Ultrahigh-capacity tetrahydroxybenzoquinone grafted graphene material as a novel anode for lithium-ion batteries

Abstract

Organic compound has enormous potential to serve as a new electrode material in Li-ion batteries (LIBs) owing to their low cost, flexibility and sustainability of naturally abundant elements. Unfortunately, their intrinsic high solubility and low electrical conductivity limit the large-scale application in LIBs.
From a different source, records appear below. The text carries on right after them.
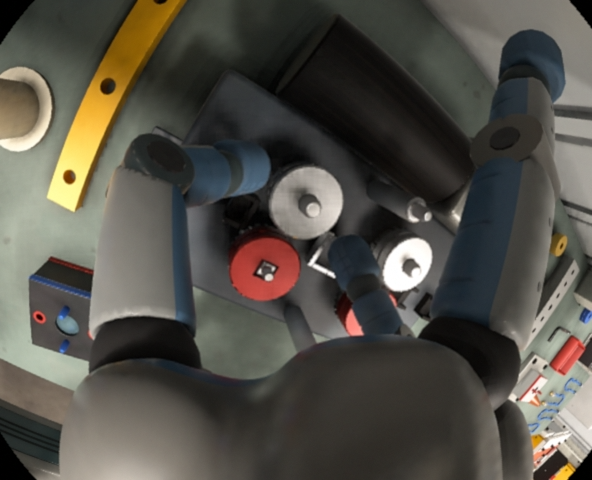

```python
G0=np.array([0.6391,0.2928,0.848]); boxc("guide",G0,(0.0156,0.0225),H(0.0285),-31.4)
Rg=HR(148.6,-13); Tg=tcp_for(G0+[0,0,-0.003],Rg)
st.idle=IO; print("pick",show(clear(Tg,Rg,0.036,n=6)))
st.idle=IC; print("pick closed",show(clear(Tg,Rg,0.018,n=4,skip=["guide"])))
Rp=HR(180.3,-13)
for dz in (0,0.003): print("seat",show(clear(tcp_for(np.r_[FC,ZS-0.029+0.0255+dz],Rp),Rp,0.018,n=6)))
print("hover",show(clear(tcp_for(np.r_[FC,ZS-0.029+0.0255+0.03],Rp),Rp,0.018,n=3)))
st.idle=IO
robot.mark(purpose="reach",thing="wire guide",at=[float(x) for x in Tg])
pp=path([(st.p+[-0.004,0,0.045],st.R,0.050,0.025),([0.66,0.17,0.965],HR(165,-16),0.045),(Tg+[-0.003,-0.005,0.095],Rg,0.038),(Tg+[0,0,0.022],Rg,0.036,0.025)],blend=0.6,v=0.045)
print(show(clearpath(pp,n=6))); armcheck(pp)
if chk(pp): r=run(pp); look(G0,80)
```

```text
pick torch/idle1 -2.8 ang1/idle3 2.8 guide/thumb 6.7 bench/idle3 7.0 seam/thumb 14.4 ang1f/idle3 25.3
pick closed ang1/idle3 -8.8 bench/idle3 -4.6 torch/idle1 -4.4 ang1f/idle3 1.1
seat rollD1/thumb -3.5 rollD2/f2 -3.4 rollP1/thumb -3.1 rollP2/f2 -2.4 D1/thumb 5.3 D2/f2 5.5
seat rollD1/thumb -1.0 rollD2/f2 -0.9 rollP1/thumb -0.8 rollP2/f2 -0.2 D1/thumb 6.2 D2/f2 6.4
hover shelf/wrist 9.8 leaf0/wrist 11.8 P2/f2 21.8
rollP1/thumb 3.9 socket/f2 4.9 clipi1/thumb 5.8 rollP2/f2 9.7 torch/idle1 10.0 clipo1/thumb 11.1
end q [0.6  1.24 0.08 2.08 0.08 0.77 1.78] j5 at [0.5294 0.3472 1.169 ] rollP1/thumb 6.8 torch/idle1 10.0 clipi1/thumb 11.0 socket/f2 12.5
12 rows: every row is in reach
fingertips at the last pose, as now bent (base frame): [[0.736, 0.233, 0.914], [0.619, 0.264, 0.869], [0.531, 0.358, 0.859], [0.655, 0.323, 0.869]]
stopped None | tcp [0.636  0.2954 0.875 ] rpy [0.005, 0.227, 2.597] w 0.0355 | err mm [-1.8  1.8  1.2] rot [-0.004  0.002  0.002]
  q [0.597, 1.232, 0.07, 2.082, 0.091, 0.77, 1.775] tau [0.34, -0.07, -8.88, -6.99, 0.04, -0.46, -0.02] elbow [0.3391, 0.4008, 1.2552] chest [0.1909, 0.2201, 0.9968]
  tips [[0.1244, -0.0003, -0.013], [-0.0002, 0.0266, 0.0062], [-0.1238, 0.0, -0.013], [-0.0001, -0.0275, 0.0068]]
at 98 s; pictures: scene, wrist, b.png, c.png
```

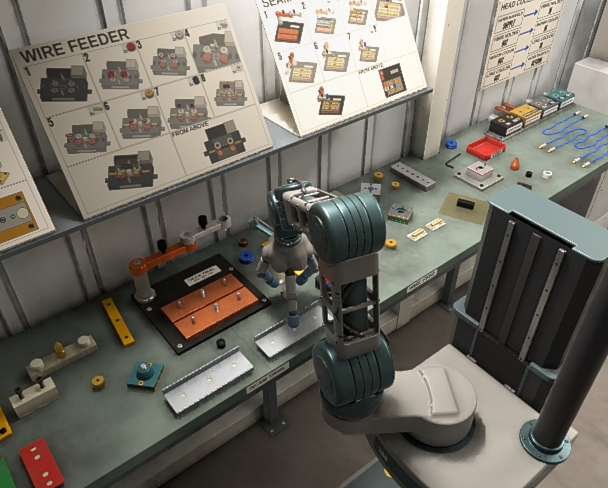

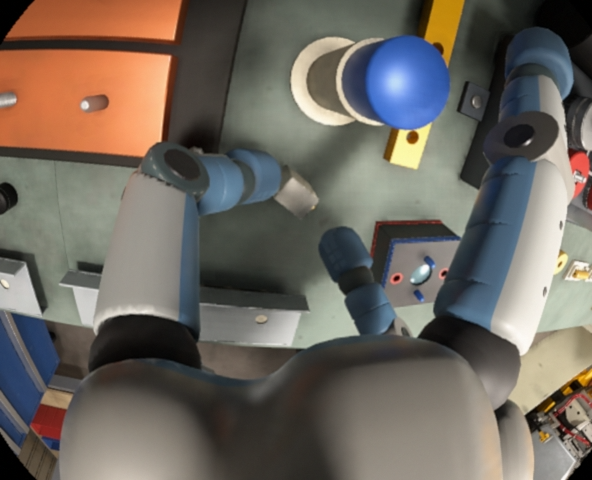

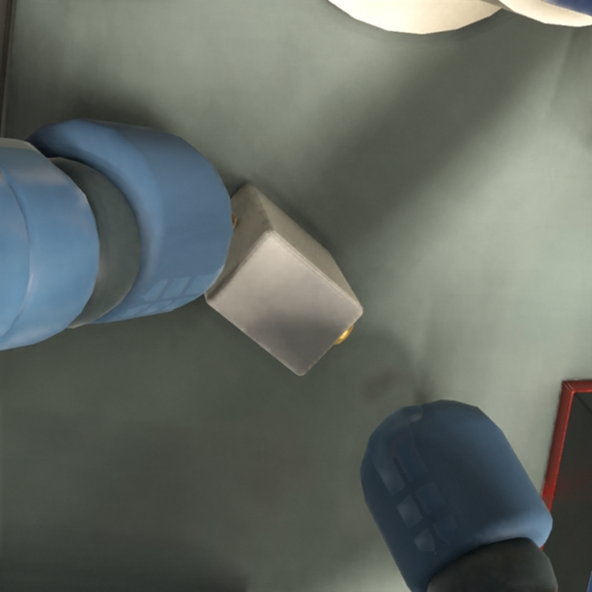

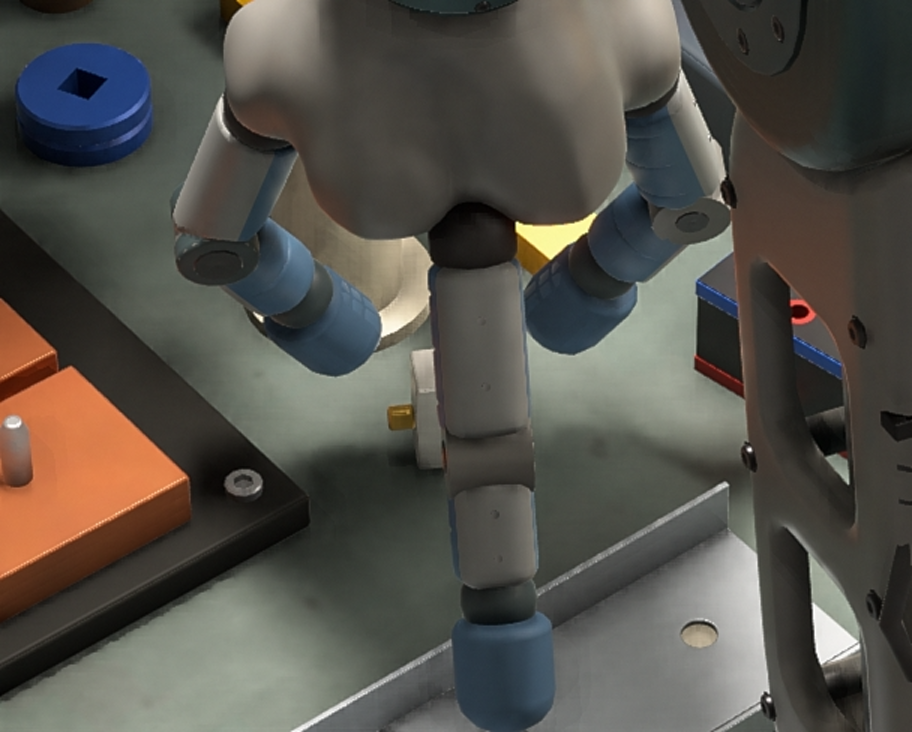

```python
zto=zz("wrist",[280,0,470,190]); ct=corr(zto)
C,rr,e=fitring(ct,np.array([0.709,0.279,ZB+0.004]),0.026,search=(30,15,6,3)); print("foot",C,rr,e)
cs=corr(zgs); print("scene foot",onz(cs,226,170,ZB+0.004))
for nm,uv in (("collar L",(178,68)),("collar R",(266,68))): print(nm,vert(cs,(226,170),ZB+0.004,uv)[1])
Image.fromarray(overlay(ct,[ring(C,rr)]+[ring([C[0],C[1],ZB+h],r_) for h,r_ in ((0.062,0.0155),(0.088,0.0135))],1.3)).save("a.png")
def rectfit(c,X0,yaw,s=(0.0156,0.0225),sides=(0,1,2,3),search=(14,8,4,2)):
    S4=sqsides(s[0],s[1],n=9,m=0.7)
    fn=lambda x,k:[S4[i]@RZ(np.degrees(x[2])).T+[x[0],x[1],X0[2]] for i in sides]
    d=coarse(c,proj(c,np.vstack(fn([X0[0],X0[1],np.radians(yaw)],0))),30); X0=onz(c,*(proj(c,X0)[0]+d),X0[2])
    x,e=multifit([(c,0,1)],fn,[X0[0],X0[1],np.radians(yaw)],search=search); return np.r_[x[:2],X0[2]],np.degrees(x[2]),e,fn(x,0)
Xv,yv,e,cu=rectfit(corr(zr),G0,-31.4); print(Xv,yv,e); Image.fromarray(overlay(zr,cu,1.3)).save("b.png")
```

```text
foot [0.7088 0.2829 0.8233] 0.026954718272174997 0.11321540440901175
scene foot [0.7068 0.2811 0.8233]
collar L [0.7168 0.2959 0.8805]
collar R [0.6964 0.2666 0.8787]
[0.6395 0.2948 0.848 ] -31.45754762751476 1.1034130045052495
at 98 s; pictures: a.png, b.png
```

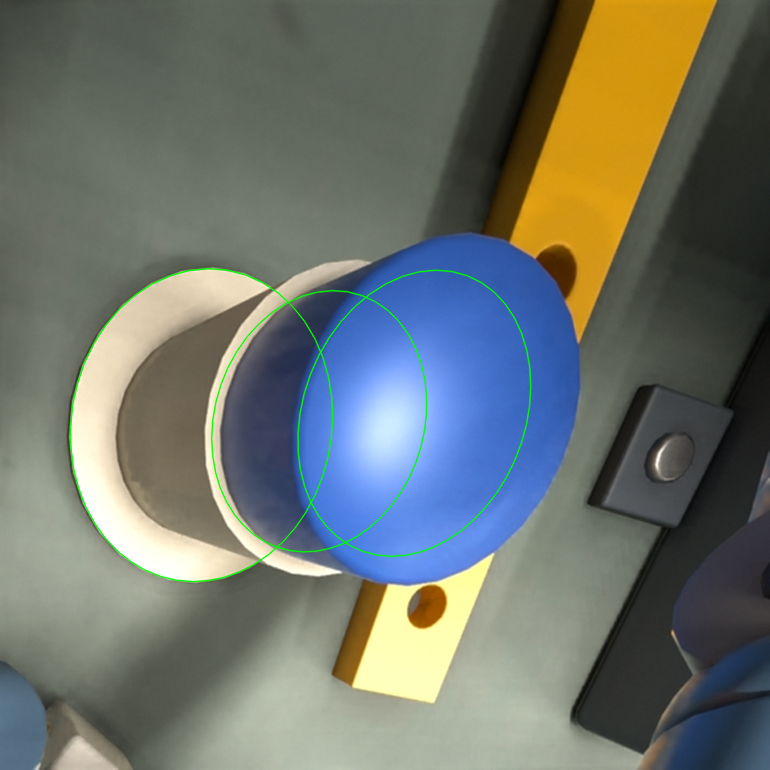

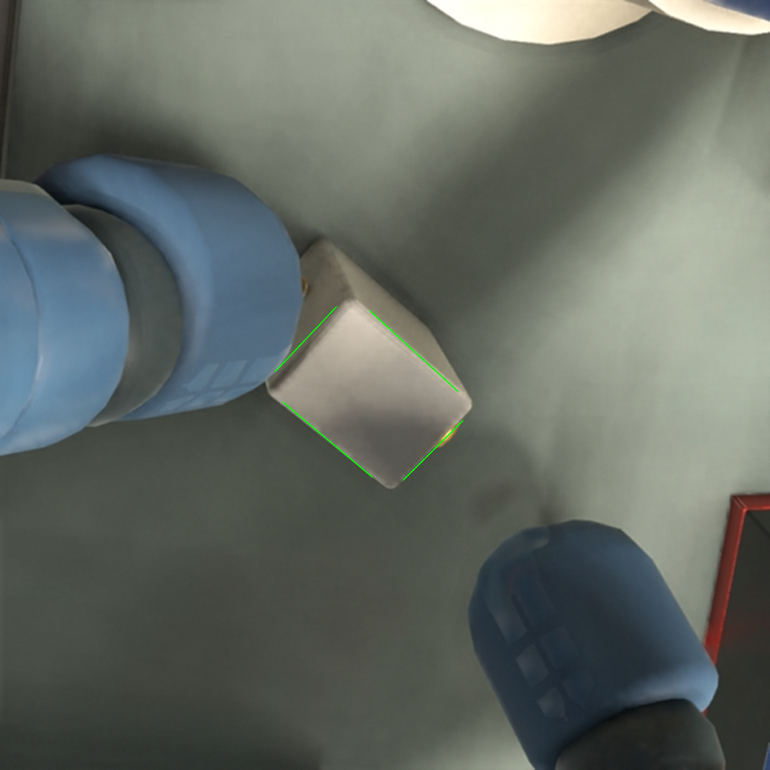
To conquer these pivotal issues, we firstly synthesize a novel organic molecule grafted graphene anode material tetrahydroxybenzoquinone ‒ graphene oxide (THBQ-GO) and the composite is confirmed through Fourier-transform infrared spectroscopy (FT-IR), Raman and X-ray photoelectron spectroscopy (XPS) etc. analyses. The optimized THBQ-GO electrode shows high electronic conductivity, low solubility and superior electrochemical capability. It delivers a storage capacity of 1075.9 mAh g−1 at 0.05 A g−1 and retains 88.9% over 100 cycles, manifesting good cycling stability. When cycling at 1.0 A g−1, it still presents 359.4 mAh g−1 over 2000 cycles. Then, the electrochemical mechanisms for the high capability of the optimized THBQ-GO electrode are discussed in detail through ex-situ FT-IR and XPS analyses. This work provides a new perspective to design an organic molecule grafted graphene material for advanced LIBs with high-power properties.